With the impending approval by the board of directors to hire former county mayor Jim Rout as head of the Mid-South Fair, the organization seems to see a future more shaped by politics than event management.
It’s a shift in direction, because traditionally, the board has hired people with experience in running these kinds of yearly regional fairs; however, this time around, with the future of the Fair unclear at best and threatened at worst, the board appears to set political experience as the top job skill for its new general manager.
With the make-or-break options looming in the Fair’s future, the board’s emphasis on politics may be well-placed, but then again, if the Fair is anything, it is the ultimate good old boys political organization, and within this lens, the hiring also makes good sense.
Its Former Glory
There was a time when the Fair board was one of Memphis’ most powerful political groups, but that was long ago. The influence of the Fair took a hit and never recovered from the decline and death of its patron saint, Democratic Party political king maker Bill Farris.
In those glory days, it was a political rite of passage to be invited to serve on the board, and board membership was synonymous on being recognized as someone who can make things happen in Memphis. These days, it’s reflected glory, because the board makeup is largely the power structure of Memphis about 15 years ago.

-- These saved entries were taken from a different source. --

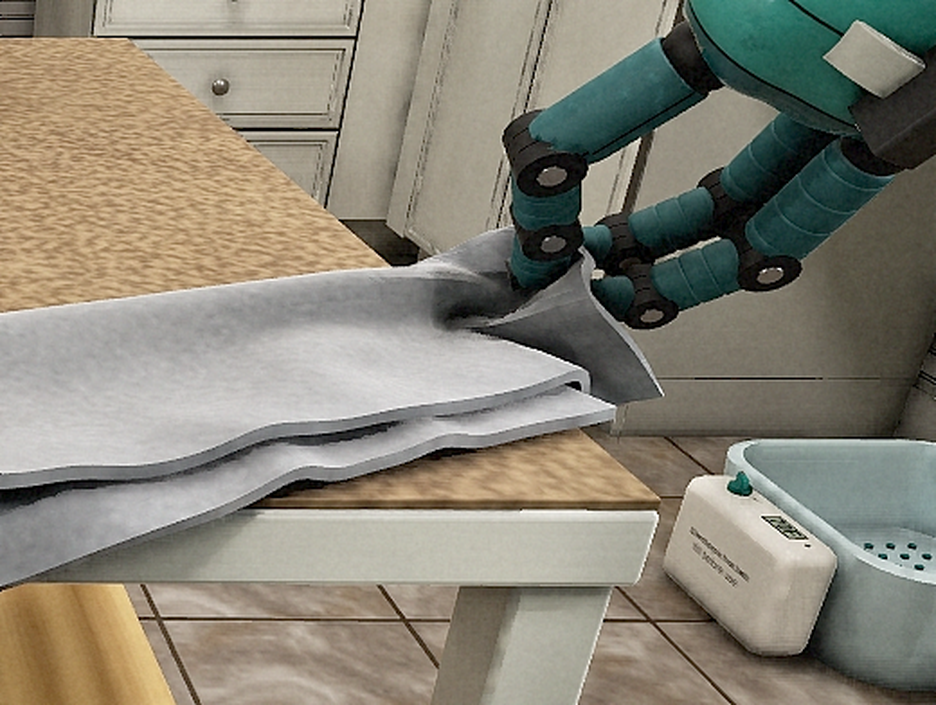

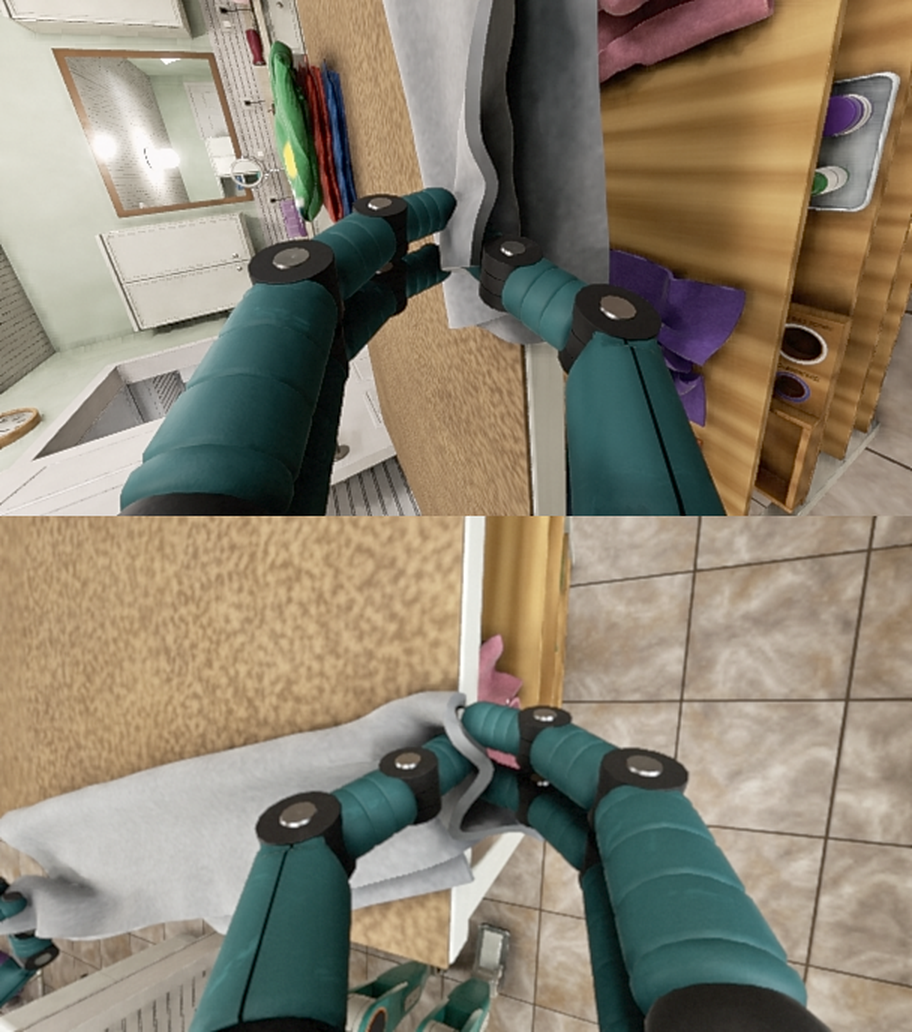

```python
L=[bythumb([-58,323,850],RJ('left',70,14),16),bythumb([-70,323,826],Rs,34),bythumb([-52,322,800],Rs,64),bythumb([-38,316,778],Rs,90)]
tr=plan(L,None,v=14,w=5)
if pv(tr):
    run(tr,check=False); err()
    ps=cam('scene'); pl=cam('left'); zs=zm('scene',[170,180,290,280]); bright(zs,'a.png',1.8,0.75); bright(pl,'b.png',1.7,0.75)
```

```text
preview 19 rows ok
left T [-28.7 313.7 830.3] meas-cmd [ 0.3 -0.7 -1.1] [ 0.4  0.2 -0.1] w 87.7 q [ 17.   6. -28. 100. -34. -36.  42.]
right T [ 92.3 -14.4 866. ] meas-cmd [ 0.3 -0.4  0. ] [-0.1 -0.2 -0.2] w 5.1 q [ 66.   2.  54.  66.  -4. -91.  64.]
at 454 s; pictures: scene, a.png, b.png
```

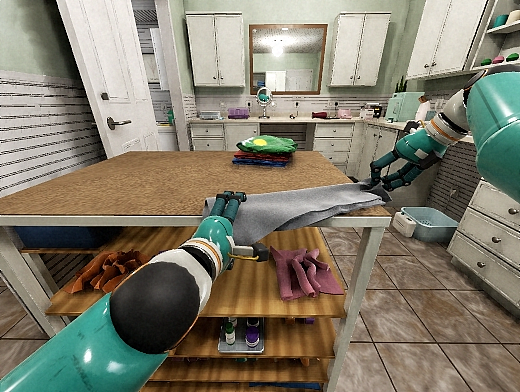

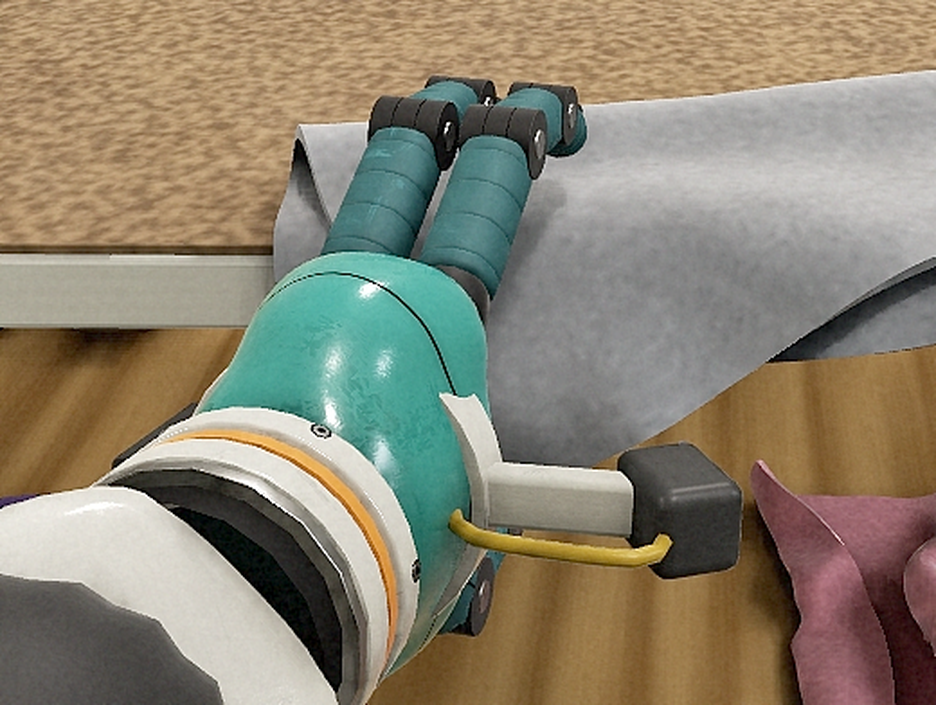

The Mid-South Fair has always been a curious organization, what with its “certificate holders” class of members who are the real power for the organization and about as transparent as the College of Cardinals.
There was one thing that was always a certainty in the past. Every Fair president, much less every certificate holder, would come from the Farris political circle, and even today, the progenitor for the organization remains one of the smartest political minds ever created in this city. During his hey day, no one could out-think “Chairman Farris” in local or state politics, no one was better connected (the pilot on his ill-fated campaign for governor was none other than a young guy named Fred Smith) and no one got on the Fair board without his personal blessing.
Even years after his death, board membership still seems to have a Six Degrees of Kevin Bacon feeling to it, because every one can be linked back in some way to Mr. Farris. The organizational structure of the Fair itself was an inscrutably clever way to keep its operations closed while portraying itself almost as a public entity.
In fairness (excuse the pun), the Liberty Bowl also benefits from preferential access to public land and buildings, and like the Fair, there’s little transparency in its operations. Former presidents of the association have even complained about being unable to see the books, but it’s clearly a profitable project. In 2005, it logged about $6.5 million in revenues and $4.5 million in expenditures, including about $560,000 for management fees.
Killing Off Libertyland
Meanwhile, at the Fair, its budgets are about $4.5 million a year, and have been trending in the wrong direction for years. It’s hoped that by jettisoning Libertyland, the Fair can save itself by eliminating the annual transfusion of cash to cover operating losses for the theme park, taking the definition of that term to its virtual breaking point.
Even with Libertyland out of the way, the Mid-South Fair still finds itself at a particularly tenuous point in its 150-year history. There is no compelling argument to be made that its present location makes sense any longer. The deteriorating buildings and the desert of asphalt say volumes about the impact that the Fair has on the area and are telling symbols of declining interest in the yearly event.
If the future of the Fair should include a new location, and that seems obvious at this point because plans for higher and better uses of the Fairgrounds are gaining momentum under the direction of City of Memphis’ leading staff member Robert Lipscomb, the political clout of the Fair probably peaked about 15 years ago. It would be a political miracle for the organization’s current board and management to be successful in convincing today’s new breed of politicians that the Fair should continue to be a prime tenant for an area that is now more eyesore than eye candy.
A New Location
Discussions about the Fair’s future seem inevitably to turn to Agricenter International. After all, both organizations have missions rooted in agriculture, and Agricenter has cut its event teeth on the Great Outdoors Festival (although the Fair is about three times larger than that event).
And yet, there are some people thinking outside the box to the point that they envision a future for the Fair that’s not even in Memphis. (We’d be glad to resurrect our proposal to tear down The Pyramid and build a festival grounds there, but we can’t seem to generate much momentum behind that suggestion.)
Regardless of where it puts up its tents, one thing about its future is certain. It badly needs reinvention. It is about as stale as it smells on the eight day of its yearly run. Its attendance is sluggish. If you knew where the Pronto Pup stand was 10 years ago, you can walk right to it today. It’s as if the entire event is trapped in a time warp.
Speaking Today’s Language
But, the biggest disconnect is that it seems to speak the language of row crops in a world of biofuels. At a time when Memphis’ agricultural future needs to point toward research in fields like biogenetics, perhaps there’s ways for the Fair to feel more relevant, because in the absence of this, it’s just a pleasing anachronism that’s enjoyed every few years or so by most of us.
As for us, we’ve always enjoyed the Fair, and we go about every 5-7 years. We even like the swine barn and the cattle judging, but if the Fair is to be a genuine success and survive, it needs to get more of us to come out every year. There’s just not any reason for us to do that now.
Most of all, there has to be a reason that Memphis’ version of this historic agricultural invention is different than the Missouri State Fair or the Illinois State Fair. That will only happen if it is retooled, reinvented and reimagined so that it speaks to our aspirations as a region and not to a time gone by. That will only happen when business as usual ends, because this time around, this isn’t a problem that has a political solution.